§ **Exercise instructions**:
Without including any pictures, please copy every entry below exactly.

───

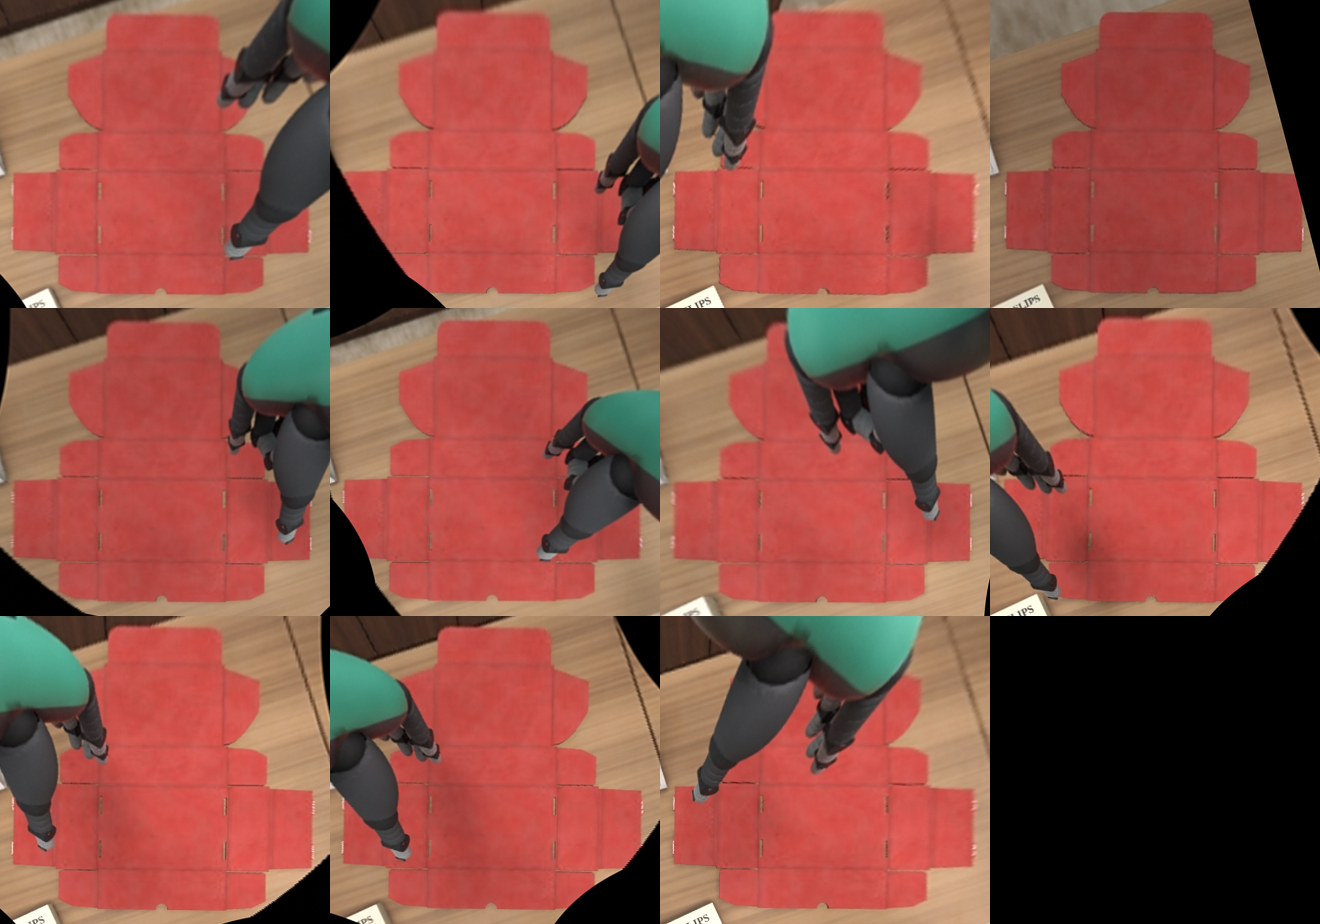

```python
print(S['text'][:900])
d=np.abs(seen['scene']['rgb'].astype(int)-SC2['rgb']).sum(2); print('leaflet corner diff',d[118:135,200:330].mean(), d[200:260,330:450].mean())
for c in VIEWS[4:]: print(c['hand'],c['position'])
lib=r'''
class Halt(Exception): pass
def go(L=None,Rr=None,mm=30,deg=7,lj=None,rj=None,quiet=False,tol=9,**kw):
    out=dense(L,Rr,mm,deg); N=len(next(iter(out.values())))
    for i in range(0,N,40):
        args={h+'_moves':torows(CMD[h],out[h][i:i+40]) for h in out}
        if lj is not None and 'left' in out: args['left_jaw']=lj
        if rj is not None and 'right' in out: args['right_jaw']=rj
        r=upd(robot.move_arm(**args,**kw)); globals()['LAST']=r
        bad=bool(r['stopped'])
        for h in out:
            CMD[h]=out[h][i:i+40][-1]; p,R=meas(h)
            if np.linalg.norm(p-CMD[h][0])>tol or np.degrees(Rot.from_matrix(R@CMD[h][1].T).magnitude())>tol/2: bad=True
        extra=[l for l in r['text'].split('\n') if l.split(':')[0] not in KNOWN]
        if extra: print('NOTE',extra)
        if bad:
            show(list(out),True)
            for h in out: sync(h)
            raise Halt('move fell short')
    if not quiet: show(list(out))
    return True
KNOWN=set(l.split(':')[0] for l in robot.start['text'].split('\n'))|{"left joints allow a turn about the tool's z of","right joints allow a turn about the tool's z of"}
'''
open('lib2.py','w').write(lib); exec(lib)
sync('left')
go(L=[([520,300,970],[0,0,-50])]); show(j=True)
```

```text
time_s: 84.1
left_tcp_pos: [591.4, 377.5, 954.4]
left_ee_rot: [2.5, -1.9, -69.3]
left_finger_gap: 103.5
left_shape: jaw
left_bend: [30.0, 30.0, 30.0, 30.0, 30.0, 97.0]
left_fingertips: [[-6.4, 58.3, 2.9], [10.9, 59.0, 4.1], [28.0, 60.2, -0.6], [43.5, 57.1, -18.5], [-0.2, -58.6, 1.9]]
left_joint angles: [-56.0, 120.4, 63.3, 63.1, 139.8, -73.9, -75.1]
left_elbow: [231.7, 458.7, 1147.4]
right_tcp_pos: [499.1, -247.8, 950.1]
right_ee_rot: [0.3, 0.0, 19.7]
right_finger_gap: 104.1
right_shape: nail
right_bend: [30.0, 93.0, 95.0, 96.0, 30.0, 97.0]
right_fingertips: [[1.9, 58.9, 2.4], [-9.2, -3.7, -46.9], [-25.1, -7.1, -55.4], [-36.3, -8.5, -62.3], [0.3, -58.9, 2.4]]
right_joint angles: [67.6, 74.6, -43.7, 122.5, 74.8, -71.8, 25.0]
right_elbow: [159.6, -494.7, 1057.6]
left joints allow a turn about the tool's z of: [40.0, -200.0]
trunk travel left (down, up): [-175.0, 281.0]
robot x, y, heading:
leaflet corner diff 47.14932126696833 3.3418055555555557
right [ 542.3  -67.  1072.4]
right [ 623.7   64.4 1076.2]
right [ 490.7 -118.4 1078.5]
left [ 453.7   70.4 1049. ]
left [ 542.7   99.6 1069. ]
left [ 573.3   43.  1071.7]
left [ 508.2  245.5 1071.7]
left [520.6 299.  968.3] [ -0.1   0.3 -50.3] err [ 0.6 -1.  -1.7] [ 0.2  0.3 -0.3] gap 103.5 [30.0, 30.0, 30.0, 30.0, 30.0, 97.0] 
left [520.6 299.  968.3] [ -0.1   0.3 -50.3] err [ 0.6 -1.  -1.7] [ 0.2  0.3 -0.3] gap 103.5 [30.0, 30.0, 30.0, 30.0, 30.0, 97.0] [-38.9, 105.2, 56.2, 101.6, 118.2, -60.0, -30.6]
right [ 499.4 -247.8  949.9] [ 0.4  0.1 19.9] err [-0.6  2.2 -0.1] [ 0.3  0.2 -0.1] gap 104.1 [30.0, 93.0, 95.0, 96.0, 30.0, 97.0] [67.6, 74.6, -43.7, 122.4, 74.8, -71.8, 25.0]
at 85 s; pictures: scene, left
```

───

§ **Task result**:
```python
print(S['text'][:900])
d=np.abs(seen['scene']['rgb'].astype(int)-SC2['rgb']).sum(2); print('leaflet corner diff',d[118:135,200:330].mean(), d[200:260,330:450].mean())
for c in VIEWS[4:]: print(c['hand'],c['position'])
lib=r'''
class Halt(Exception): pass
def go(L=None,Rr=None,mm=30,deg=7,lj=None,rj=None,quiet=False,tol=9,**kw):
    out=dense(L,Rr,mm,deg); N=len(next(iter(out.values())))
    for i in range(0,N,40):
        args={h+'_moves':torows(CMD[h],out[h][i:i+40]) for h in out}
        if lj is not None and 'left' in out: args['left_jaw']=lj
        if rj is not None and 'right' in out: args['right_jaw']=rj
        r=upd(robot.move_arm(**args,**kw)); globals()['LAST']=r
        bad=bool(r['stopped'])
        for h in out:
            CMD[h]=out[h][i:i+40][-1]; p,R=meas(h)
            if np.linalg.norm(p-CMD[h][0])>tol or np.degrees(Rot.from_matrix(R@CMD[h][1].T).magnitude())>tol/2: bad=True
        extra=[l for l in r['text'].split('\n') if l.split(':')[0] not in KNOWN]
        if extra: print('NOTE',extra)
        if bad:
            show(list(out),True)
            for h in out: sync(h)
            raise Halt('move fell short')
    if not quiet: show(list(out))
    return True
KNOWN=set(l.split(':')[0] for l in robot.start['text'].split('\n'))|{"left joints allow a turn about the tool's z of","right joints allow a turn about the tool's z of"}
'''
open('lib2.py','w').write(lib); exec(lib)
sync('left')
go(L=[([520,300,970],[0,0,-50])]); show(j=True)
```

```text
time_s: 84.1
left_tcp_pos: [591.4, 377.5, 954.4]
left_ee_rot: [2.5, -1.9, -69.3]
left_finger_gap: 103.5
left_shape: jaw
left_bend: [30.0, 30.0, 30.0, 30.0, 30.0, 97.0]
left_fingertips: [[-6.4, 58.3, 2.9], [10.9, 59.0, 4.1], [28.0, 60.2, -0.6], [43.5, 57.1, -18.5], [-0.2, -58.6, 1.9]]
left_joint angles: [-56.0, 120.4, 63.3, 63.1, 139.8, -73.9, -75.1]
left_elbow: [231.7, 458.7, 1147.4]
right_tcp_pos: [499.1, -247.8, 950.1]
right_ee_rot: [0.3, 0.0, 19.7]
right_finger_gap: 104.1
right_shape: nail
right_bend: [30.0, 93.0, 95.0, 96.0, 30.0, 97.0]
right_fingertips: [[1.9, 58.9, 2.4], [-9.2, -3.7, -46.9], [-25.1, -7.1, -55.4], [-36.3, -8.5, -62.3], [0.3, -58.9, 2.4]]
right_joint angles: [67.6, 74.6, -43.7, 122.5, 74.8, -71.8, 25.0]
right_elbow: [159.6, -494.7, 1057.6]
left joints allow a turn about the tool's z of: [40.0, -200.0]
trunk travel left (down, up): [-175.0, 281.0]
robot x, y, heading:
leaflet corner diff 47.14932126696833 3.3418055555555557
right [ 542.3  -67.  1072.4]
right [ 623.7   64.4 1076.2]
right [ 490.7 -118.4 1078.5]
left [ 453.7   70.4 1049. ]
left [ 542.7   99.6 1069. ]
left [ 573.3   43.  1071.7]
left [ 508.2  245.5 1071.7]
left [520.6 299.  968.3] [ -0.1   0.3 -50.3] err [ 0.6 -1.  -1.7] [ 0.2  0.3 -0.3] gap 103.5 [30.0, 30.0, 30.0, 30.0, 30.0, 97.0] 
left [520.6 299.  968.3] [ -0.1   0.3 -50.3] err [ 0.6 -1.  -1.7] [ 0.2  0.3 -0.3] gap 103.5 [30.0, 30.0, 30.0, 30.0, 30.0, 97.0] [-38.9, 105.2, 56.2, 101.6, 118.2, -60.0, -30.6]
right [ 499.4 -247.8  949.9] [ 0.4  0.1 19.9] err [-0.6  2.2 -0.1] [ 0.3  0.2 -0.1] gap 104.1 [30.0, 93.0, 95.0, 96.0, 30.0, 97.0] [67.6, 74.6, -43.7, 122.4, 74.8, -71.8, 25.0]
at 85 s; pictures: scene, left
```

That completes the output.